This evening I asked Natalie if she wanted to go on an adventure. Excited to go outside and explore, we packed two sandwiches and went on a hike up a local canyon near our home. Our kids were at various functions - so we had this time to ourselves.
While driving to our destination we laughed at how excited we were to explore - and that it felt like we were dating again. We both vowed to never stop dating each other, to never stop trying, and to always catch each other when we fall.
As we hiked up the canyon, we started to talk about our kids, our future, and lessons from our past. We even talked about how much we adore and miss little Mitch. When we're together, Natalie and I always talk about Mitch - for we don't get to have new memories with him. All we have is what we've done so we cling to memories like treasures without price.

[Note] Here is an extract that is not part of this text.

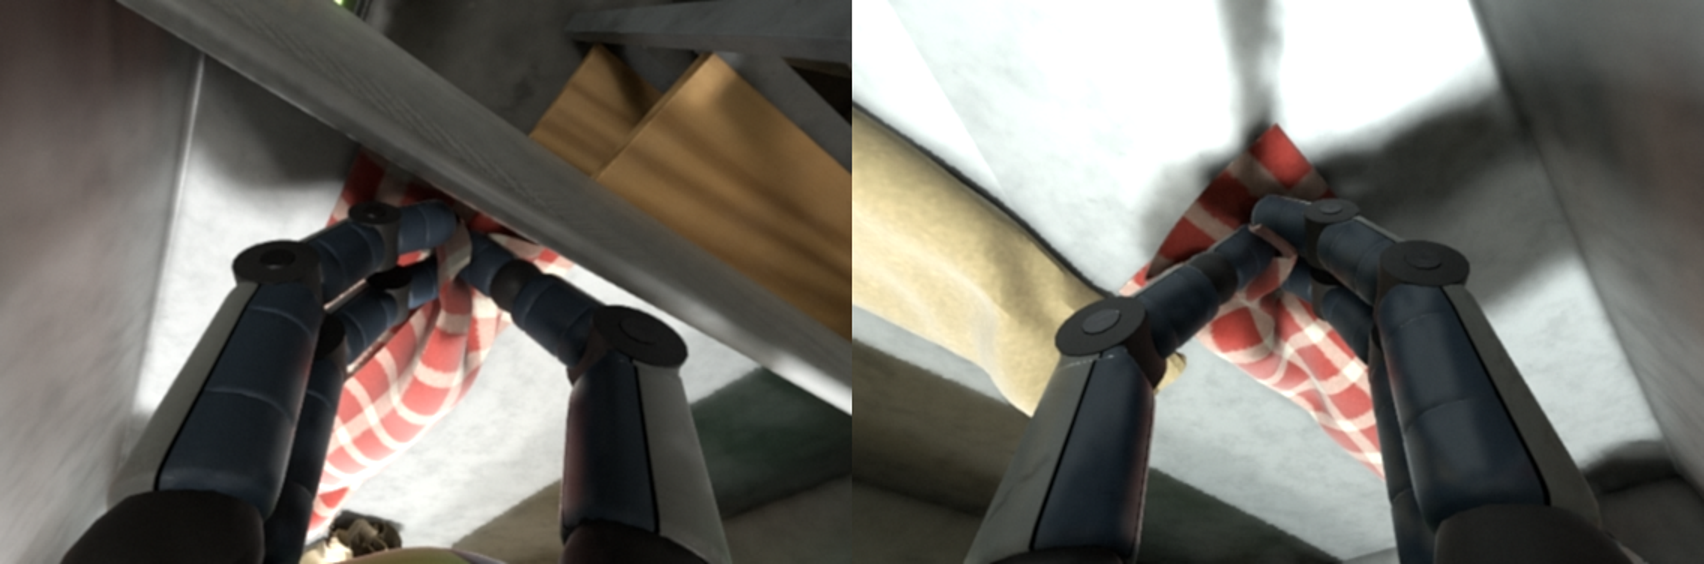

At one point, I took this photo of my wife with my iPhone and added a painterly filter to it. Then, this quote by Victoria Erickson came to mind and made me think of Natalie ... and I smiled. I started to think how much I admire her and how I wish to be as strong as she is one day.
If it's true that you are the average of the 5 people you hang out with the most, I want to hang out with (and be like) her the most.
I was grateful for this hike in the woods - for I felt a certain joy in my heart and gratitude for my own life journey, no matter how difficult it has been.
In my heart, knew I was living what Mitch taught me - to be nice to [others] and to be glad I was alive. Today, nothing else mattered.